Three names slipped into a survey for you to pick from — Monster Hunter: Adventure, Monster Hunter: Departure, Monster Hunter: Traveler — the Capcom x TiMi Monster Hunter mobile game might actually be happening.
Flash back to November 2022: Capcom officially announced a partnership with Tencent's TiMi Studio Group to co-develop a Monster Hunter mobile game. The PR speak was textbook — leveraging Capcom's hit IP with TiMi's mobile expertise to deliver an 'unprecedented Monster Hunter experience on smartphones.' A Sino-Japanese dream team, sounds great on paper.
But after that announcement, radio silence — until now. Players recently received a survey titled 'MH: Adventure' (怪猎:冒险) through QQ's mobile game subscription channel, and the community went absolutely feral.
The survey is packed with intel. It references not just the mainline Monster Hunter titles, but also the 'Monster Rider' RPG spin-off Monster Hunter Stories, the Niantic-developed AR game Monster Hunter Now, and the now-defunct MMO Monster Hunter Online (jointly developed by Tencent and Capcom). The real bombshell? Three candidate names were listed: Monster Hunter: Adventure, Monster Hunter: Departure, and Monster Hunter: Traveler.
Naturally, this sent the speculation machine into overdrive: Is it a faithful mainline-style mobile game? A new Stories IP spin-off? Or could it even be an MH Online revival?
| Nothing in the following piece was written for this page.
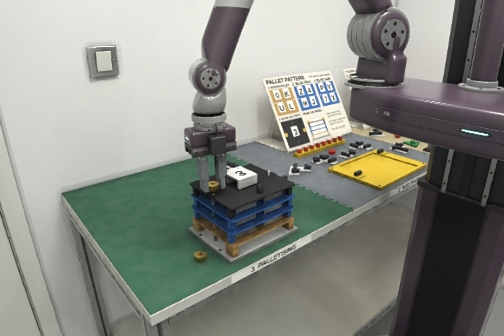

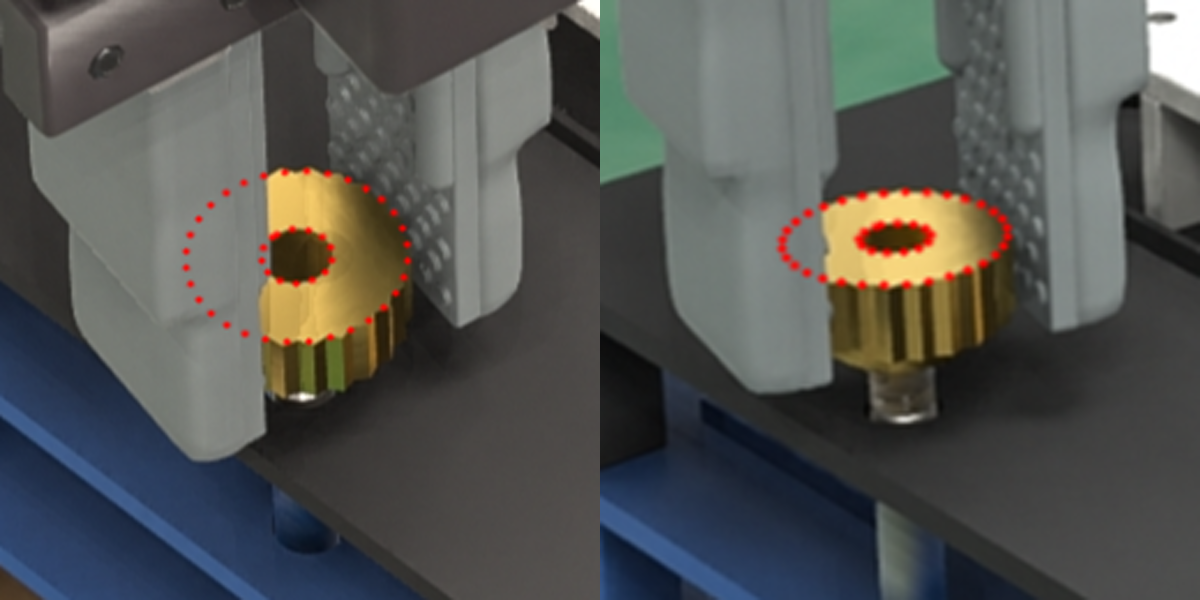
The Stories IP has had a rough mobile history. Two previous spin-offs — Monster Hunter: Explore and Monster Hunter: Riders — both shut down due to Capcom's poor live-service management. As for Monster Hunter Online, the Tencent-developed PC MMO that launched with much fanfare, it too was shut down on December 31, 2019, citing 'operational issues.'


One hot debate in the comments centers on how much Capcom actually contributed to MH Online. Some players claim it was essentially a Tencent self-developed title — 'Capcom just sold the IP and handed over nothing else.' But others pushed back, citing an interview with MH Online's Chinese producer Tao Weishi, who confirmed that the 'Ougi' (ultimate arts) system in OL was co-developed alongside Monster Hunter X's 'Hunter Arts.' So Capcom's involvement wasn't negligible. That said, the core combat mechanics clearly weren't shared — the game's producer on the Japanese side was Ono Yoshinori, and you could feel the gap in hit feedback and action design compared to mainline titles.
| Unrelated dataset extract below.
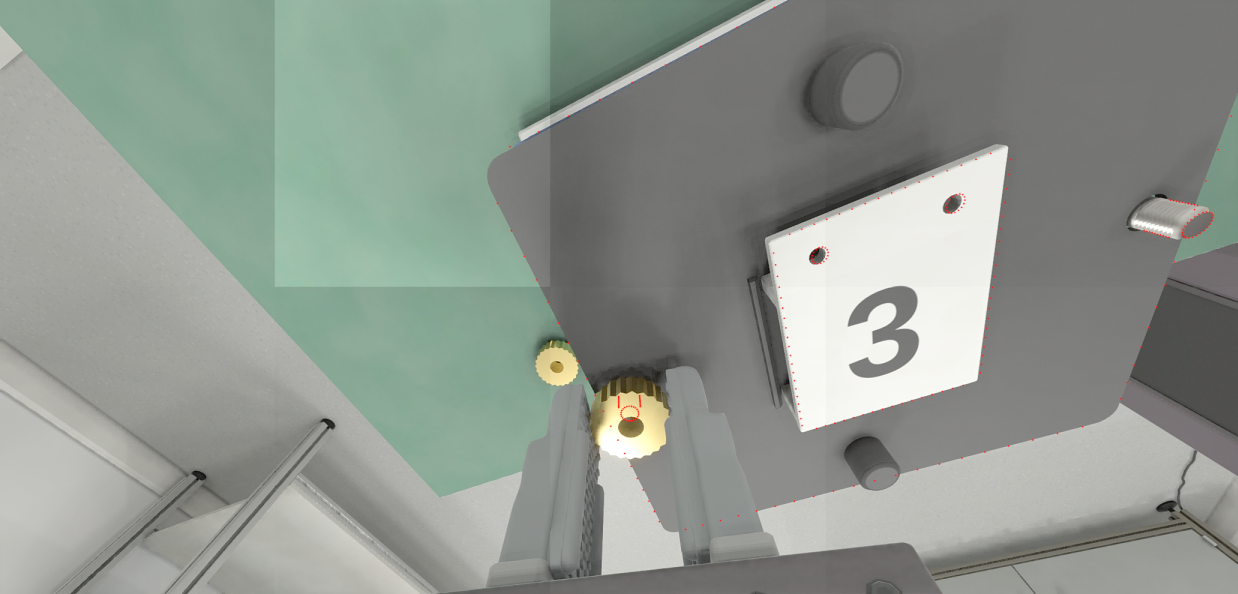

On which direction the mobile game should take, the community consensus is leaning toward the Stories-style RPG approach. As one commenter put it, 'You can't expect to replicate console action-game quality on a phone — trying to force it will most likely result in garbage.' Others broke down the fundamental economics: monster modeling is expensive, action design costs are high, F2P monetization struggles to recoup investment, and limited depth means short game lifespan. 'Even on PC, NetEase's Justice Online lost most of its playerbase within three months — the game was essentially a half-finished product with a few hundred hours of content at best.'
The real entertainment, though, is the comment section's shitposting. Nobody's buying the three proposed names — players are memeing 'Monster Hunter: Launch' (怪物猎人:启动), a callback to the legendary 2018 MH World WeGame incident. Others suggested 'Monster Hunter: Unite' as a cheeky nod. One user wondered, 'Is the Tencent exec who's obsessed with MH actually Pony Ma himself?' given Tencent's track record with the IP: MH Online shut down, WeGame's MH World delisted, the MH movie flopping both critically and commercially — fail after fail, yet they keep coming back.
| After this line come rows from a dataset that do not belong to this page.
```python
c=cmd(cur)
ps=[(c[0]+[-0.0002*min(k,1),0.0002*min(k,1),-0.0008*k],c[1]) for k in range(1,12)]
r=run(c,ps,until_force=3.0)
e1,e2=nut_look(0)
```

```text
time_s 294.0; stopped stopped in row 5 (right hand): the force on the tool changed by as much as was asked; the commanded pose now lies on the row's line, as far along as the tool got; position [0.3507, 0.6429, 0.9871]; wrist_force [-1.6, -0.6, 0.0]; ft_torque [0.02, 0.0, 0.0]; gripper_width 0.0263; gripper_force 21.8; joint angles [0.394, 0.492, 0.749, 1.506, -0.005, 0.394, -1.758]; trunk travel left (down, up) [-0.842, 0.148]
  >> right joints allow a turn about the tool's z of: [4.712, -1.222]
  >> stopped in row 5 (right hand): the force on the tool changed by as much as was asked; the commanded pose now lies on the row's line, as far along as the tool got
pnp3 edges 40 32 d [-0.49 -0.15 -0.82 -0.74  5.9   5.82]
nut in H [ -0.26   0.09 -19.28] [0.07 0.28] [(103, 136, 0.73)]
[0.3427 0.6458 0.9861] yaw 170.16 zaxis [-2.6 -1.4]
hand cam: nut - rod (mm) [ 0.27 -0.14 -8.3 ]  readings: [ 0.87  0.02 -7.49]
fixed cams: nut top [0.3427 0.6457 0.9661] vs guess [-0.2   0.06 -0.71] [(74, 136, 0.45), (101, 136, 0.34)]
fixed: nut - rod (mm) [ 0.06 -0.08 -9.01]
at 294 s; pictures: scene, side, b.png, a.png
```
One commenter delivered the sharpest take: 'Even if Tencent's boss genuinely loves the series, every single collaboration has ended in disaster. The real mystery is why Capcom keeps agreeing to partner up — unless it really is just "they offered too much money to refuse."' That said, Monster Hunter Now's global success has proven the MH IP is viable on mobile. Maybe the third time's the charm for TiMi and Capcom?